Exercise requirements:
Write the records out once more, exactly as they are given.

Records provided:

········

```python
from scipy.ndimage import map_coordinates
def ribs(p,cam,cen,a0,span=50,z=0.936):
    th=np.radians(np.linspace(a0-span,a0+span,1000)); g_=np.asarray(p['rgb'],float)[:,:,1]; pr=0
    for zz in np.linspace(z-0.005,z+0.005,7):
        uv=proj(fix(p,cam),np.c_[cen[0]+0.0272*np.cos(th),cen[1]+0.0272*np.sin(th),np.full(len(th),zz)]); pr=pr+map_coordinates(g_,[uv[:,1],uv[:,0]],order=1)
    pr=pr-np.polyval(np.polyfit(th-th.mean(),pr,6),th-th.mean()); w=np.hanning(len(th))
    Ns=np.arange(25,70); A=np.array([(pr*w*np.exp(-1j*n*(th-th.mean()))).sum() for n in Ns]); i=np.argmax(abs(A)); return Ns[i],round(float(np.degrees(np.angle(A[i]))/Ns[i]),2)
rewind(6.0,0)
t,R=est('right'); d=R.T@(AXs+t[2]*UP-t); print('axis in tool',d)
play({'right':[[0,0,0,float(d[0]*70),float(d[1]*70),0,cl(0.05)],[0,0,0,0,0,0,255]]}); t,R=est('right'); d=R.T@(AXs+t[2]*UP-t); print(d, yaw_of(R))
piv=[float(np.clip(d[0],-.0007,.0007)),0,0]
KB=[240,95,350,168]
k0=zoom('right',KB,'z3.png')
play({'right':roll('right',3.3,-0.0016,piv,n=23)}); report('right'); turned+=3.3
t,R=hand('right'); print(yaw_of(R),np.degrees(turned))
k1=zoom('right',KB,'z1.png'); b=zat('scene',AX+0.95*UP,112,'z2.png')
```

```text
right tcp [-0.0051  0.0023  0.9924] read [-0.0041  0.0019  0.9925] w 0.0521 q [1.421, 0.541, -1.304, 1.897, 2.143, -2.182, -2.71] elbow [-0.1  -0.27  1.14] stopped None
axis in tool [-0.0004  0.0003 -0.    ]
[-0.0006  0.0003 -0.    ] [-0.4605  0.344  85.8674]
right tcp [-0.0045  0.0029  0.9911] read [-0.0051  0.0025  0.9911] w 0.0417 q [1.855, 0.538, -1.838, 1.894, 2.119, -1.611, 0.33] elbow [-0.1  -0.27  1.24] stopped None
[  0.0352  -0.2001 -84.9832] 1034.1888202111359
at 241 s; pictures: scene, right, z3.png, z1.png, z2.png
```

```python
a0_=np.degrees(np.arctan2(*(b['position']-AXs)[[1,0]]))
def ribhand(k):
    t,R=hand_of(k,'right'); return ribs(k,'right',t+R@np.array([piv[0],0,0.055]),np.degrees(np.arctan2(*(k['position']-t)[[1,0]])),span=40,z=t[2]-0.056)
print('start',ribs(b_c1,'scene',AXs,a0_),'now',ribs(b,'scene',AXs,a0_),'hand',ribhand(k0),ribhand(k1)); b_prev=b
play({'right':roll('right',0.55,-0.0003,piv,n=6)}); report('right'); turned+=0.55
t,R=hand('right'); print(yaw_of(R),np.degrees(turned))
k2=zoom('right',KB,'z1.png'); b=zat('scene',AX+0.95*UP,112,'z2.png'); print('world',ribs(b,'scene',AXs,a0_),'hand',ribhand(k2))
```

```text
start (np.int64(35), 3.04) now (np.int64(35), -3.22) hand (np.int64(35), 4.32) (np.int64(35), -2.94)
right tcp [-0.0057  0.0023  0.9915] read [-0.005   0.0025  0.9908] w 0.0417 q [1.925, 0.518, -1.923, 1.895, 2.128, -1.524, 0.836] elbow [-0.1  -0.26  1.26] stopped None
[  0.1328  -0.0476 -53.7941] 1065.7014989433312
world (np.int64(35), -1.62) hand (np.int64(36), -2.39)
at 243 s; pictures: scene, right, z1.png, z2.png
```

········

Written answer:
```python
from scipy.ndimage import map_coordinates
def ribs(p,cam,cen,a0,span=50,z=0.936):
    th=np.radians(np.linspace(a0-span,a0+span,1000)); g_=np.asarray(p['rgb'],float)[:,:,1]; pr=0
    for zz in np.linspace(z-0.005,z+0.005,7):
        uv=proj(fix(p,cam),np.c_[cen[0]+0.0272*np.cos(th),cen[1]+0.0272*np.sin(th),np.full(len(th),zz)]); pr=pr+map_coordinates(g_,[uv[:,1],uv[:,0]],order=1)
    pr=pr-np.polyval(np.polyfit(th-th.mean(),pr,6),th-th.mean()); w=np.hanning(len(th))
    Ns=np.arange(25,70); A=np.array([(pr*w*np.exp(-1j*n*(th-th.mean()))).sum() for n in Ns]); i=np.argmax(abs(A)); return Ns[i],round(float(np.degrees(np.angle(A[i]))/Ns[i]),2)
rewind(6.0,0)
t,R=est('right'); d=R.T@(AXs+t[2]*UP-t); print('axis in tool',d)
play({'right':[[0,0,0,float(d[0]*70),float(d[1]*70),0,cl(0.05)],[0,0,0,0,0,0,255]]}); t,R=est('right'); d=R.T@(AXs+t[2]*UP-t); print(d, yaw_of(R))
piv=[float(np.clip(d[0],-.0007,.0007)),0,0]
KB=[240,95,350,168]
k0=zoom('right',KB,'z3.png')
play({'right':roll('right',3.3,-0.0016,piv,n=23)}); report('right'); turned+=3.3
t,R=hand('right'); print(yaw_of(R),np.degrees(turned))
k1=zoom('right',KB,'z1.png'); b=zat('scene',AX+0.95*UP,112,'z2.png')
```

```text
right tcp [-0.0051  0.0023  0.9924] read [-0.0041  0.0019  0.9925] w 0.0521 q [1.421, 0.541, -1.304, 1.897, 2.143, -2.182, -2.71] elbow [-0.1  -0.27  1.14] stopped None
axis in tool [-0.0004  0.0003 -0.    ]
[-0.0006  0.0003 -0.    ] [-0.4605  0.344  85.8674]
right tcp [-0.0045  0.0029  0.9911] read [-0.0051  0.0025  0.9911] w 0.0417 q [1.855, 0.538, -1.838, 1.894, 2.119, -1.611, 0.33] elbow [-0.1  -0.27  1.24] stopped None
[  0.0352  -0.2001 -84.9832] 1034.1888202111359
at 241 s; pictures: scene, right, z3.png, z1.png, z2.png
```

```python
a0_=np.degrees(np.arctan2(*(b['position']-AXs)[[1,0]]))
def ribhand(k):
    t,R=hand_of(k,'right'); return ribs(k,'right',t+R@np.array([piv[0],0,0.055]),np.degrees(np.arctan2(*(k['position']-t)[[1,0]])),span=40,z=t[2]-0.056)
print('start',ribs(b_c1,'scene',AXs,a0_),'now',ribs(b,'scene',AXs,a0_),'hand',ribhand(k0),ribhand(k1)); b_prev=b
play({'right':roll('right',0.55,-0.0003,piv,n=6)}); report('right'); turned+=0.55
t,R=hand('right'); print(yaw_of(R),np.degrees(turned))
k2=zoom('right',KB,'z1.png'); b=zat('scene',AX+0.95*UP,112,'z2.png'); print('world',ribs(b,'scene',AXs,a0_),'hand',ribhand(k2))
```

```text
start (np.int64(35), 3.04) now (np.int64(35), -3.22) hand (np.int64(35), 4.32) (np.int64(35), -2.94)
right tcp [-0.0057  0.0023  0.9915] read [-0.005   0.0025  0.9908] w 0.0417 q [1.925, 0.518, -1.923, 1.895, 2.128, -1.524, 0.836] elbow [-0.1  -0.26  1.26] stopped None
[  0.1328  -0.0476 -53.7941] 1065.7014989433312
world (np.int64(35), -1.62) hand (np.int64(36), -2.39)
at 243 s; pictures: scene, right, z1.png, z2.png
```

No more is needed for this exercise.